Jadah McCoy’s writing is good, there is no doubting that. The story is interesting and had me more invested than I expected to be but there just wasn’t really much of a wow factor for me here. The story held my attention throughout (for the most part, anyways), but there wasn’t anything that made me feel like this book deserved any sort of overwhelming praise.
The story revolves around Sylvia, one of the few remaining humans left on Earth after androids took over and manipulated human beings into what are now called the Cull. The Cull are bug-like creatures that hunt humans. Sylvia lives with a group of people who take sanctuary in a sewer, and scour the Earth by day in search of food and supplies. One night, as Sylvia flees from a heated exchange with her group, she finds herself in danger when she crosses paths with one of The Cull. She wakes up in a very clean laboratory and realizes she’s been experimented on. The fear that she may eventually turn into one of the Cull dawns on her, and she makes a stealthy escape from the lab, straight into a city she never knew existed. A city of androids. Here she meets an android sympathetic to her plight, and this is where our story gets good.

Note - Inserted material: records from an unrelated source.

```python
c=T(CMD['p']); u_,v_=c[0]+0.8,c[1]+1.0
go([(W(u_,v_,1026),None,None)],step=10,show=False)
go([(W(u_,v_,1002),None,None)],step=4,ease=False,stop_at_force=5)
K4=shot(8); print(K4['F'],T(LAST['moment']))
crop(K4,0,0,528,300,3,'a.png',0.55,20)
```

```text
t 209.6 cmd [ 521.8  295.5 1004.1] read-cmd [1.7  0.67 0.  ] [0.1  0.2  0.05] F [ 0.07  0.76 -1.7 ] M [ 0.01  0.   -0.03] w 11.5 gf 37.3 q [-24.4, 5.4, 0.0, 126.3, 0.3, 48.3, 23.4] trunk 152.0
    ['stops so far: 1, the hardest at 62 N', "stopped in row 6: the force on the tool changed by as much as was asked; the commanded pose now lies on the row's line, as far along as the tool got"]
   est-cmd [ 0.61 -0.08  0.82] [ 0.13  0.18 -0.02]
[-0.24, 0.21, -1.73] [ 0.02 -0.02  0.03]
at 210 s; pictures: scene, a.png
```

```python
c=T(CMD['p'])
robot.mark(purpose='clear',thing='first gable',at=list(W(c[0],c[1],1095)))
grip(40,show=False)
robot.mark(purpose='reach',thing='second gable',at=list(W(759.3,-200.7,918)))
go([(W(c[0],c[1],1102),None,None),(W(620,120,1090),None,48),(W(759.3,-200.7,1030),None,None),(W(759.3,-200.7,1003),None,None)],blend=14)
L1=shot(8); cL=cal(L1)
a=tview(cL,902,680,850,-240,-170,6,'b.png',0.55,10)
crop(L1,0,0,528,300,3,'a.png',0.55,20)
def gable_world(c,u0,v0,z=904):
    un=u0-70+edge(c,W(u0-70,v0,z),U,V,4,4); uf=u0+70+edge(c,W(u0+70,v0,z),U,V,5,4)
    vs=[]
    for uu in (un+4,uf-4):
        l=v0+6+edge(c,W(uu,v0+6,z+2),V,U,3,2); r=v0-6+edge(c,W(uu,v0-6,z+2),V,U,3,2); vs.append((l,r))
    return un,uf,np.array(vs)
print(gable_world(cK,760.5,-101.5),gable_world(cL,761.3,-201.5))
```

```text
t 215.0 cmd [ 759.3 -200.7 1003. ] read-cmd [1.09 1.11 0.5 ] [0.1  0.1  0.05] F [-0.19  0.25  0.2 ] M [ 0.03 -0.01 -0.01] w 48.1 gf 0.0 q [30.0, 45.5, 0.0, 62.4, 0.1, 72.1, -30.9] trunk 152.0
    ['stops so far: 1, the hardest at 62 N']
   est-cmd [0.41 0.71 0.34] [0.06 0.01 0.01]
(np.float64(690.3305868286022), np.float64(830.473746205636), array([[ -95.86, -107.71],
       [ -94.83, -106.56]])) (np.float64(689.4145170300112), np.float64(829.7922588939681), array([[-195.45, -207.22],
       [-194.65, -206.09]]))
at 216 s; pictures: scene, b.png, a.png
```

As far as characters go, Syl is likable enough. I like strong female leads as much as the next girl, but sometimes her need for independence annoyed me. It lead her to make some silly decisions that ultimately had me wishing she’d thought things through a bit more. I suppose ultimately it helped to make her character more realistic, she’s certainly not perfect, but I did start growing frustrated with her at times. Bastion is a pretty good character as well. It seems he was built as a “pleasure android” to sexually satisfy others, which is really kind of weird to me since all these androids are made without emotions. Though there are a few who develop them, and they’re called glitches. Bastion’s thoughts and feelings toward Syl soon force him to realize that he is also a glitch, and he needs to be careful in hiding that fact.
“I play a soft chord, then another until the sounds blend together and rise towards the vaulted ceiling in a beautiful harmony. The soft song crescendos as I press harder on the keys, burying all those wretched feelings I’m not supposed to have, the thoughts I’m not supposed to think, into the notes echoing in the dark room.”
McCoy does a really good job at creating a dynamic between Syl and Bastion. They both have smart mouths, and it results in some pretty entertaining dialogue between the two. Part of me almost wishes that there wasn’t a romance developed between the two, though. It just feels odd to me. It’s probably supposed to feel odd. I don’t know. Sci-Fi is a little new to me if I’m being completely honest.
“I chuckle under my breath. ‘You’re really bad at this whole ‘impersonating a bad guy’ thing.’
‘I’ll take that as a compliment.’”
I’m kind of interested in seeing how this plays out as a series. I honestly didn’t realize it was meant to be a trilogy until I read over some of the other reviews. I’m not entirely invested in this world or with these characters, and the book itself doesn’t really end on a cliffhanger so I could probably walk away without another thought. But I’d be lying if I said I wasn’t the teeniest bit interested in what goes on from here. The ending felt a bit abrupt, and the deeper conflicts were not resolved in any way. McCoy writes well enough, I think I could stomach a second novel.